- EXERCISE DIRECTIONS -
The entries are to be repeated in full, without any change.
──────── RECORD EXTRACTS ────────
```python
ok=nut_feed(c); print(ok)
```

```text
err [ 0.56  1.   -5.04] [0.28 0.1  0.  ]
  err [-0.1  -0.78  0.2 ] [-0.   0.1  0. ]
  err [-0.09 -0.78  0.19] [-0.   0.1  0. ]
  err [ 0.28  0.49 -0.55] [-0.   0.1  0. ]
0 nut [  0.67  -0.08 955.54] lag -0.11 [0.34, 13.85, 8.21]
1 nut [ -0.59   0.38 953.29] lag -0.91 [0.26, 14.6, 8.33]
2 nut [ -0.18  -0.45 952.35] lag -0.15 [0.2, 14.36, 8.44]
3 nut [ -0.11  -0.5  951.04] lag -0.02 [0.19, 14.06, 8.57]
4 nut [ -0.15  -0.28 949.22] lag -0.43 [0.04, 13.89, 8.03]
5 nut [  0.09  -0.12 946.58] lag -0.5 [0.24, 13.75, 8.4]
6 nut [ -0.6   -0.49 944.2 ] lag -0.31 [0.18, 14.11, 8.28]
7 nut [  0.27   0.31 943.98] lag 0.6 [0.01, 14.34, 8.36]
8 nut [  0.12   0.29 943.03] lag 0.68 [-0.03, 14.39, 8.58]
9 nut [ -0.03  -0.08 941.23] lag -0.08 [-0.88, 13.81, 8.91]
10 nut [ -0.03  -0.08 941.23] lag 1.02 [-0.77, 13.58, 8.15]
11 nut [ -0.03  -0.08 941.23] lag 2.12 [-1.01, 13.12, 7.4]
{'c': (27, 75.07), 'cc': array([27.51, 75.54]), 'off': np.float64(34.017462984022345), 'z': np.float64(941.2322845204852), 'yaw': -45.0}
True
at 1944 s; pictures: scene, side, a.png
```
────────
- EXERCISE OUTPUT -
```python
ok=nut_feed(c); print(ok)
```

```text
err [ 0.56  1.   -5.04] [0.28 0.1  0.  ]
  err [-0.1  -0.78  0.2 ] [-0.   0.1  0. ]
  err [-0.09 -0.78  0.19] [-0.   0.1  0. ]
  err [ 0.28  0.49 -0.55] [-0.   0.1  0. ]
0 nut [  0.67  -0.08 955.54] lag -0.11 [0.34, 13.85, 8.21]
1 nut [ -0.59   0.38 953.29] lag -0.91 [0.26, 14.6, 8.33]
2 nut [ -0.18  -0.45 952.35] lag -0.15 [0.2, 14.36, 8.44]
3 nut [ -0.11  -0.5  951.04] lag -0.02 [0.19, 14.06, 8.57]
4 nut [ -0.15  -0.28 949.22] lag -0.43 [0.04, 13.89, 8.03]
5 nut [  0.09  -0.12 946.58] lag -0.5 [0.24, 13.75, 8.4]
6 nut [ -0.6   -0.49 944.2 ] lag -0.31 [0.18, 14.11, 8.28]
7 nut [  0.27   0.31 943.98] lag 0.6 [0.01, 14.34, 8.36]
8 nut [  0.12   0.29 943.03] lag 0.68 [-0.03, 14.39, 8.58]
9 nut [ -0.03  -0.08 941.23] lag -0.08 [-0.88, 13.81, 8.91]
10 nut [ -0.03  -0.08 941.23] lag 1.02 [-0.77, 13.58, 8.15]
11 nut [ -0.03  -0.08 941.23] lag 2.12 [-1.01, 13.12, 7.4]
{'c': (27, 75.07), 'cc': array([27.51, 75.54]), 'off': np.float64(34.017462984022345), 'z': np.float64(941.2322845204852), 'yaw': -45.0}
True
at 1944 s; pictures: scene, side, a.png
```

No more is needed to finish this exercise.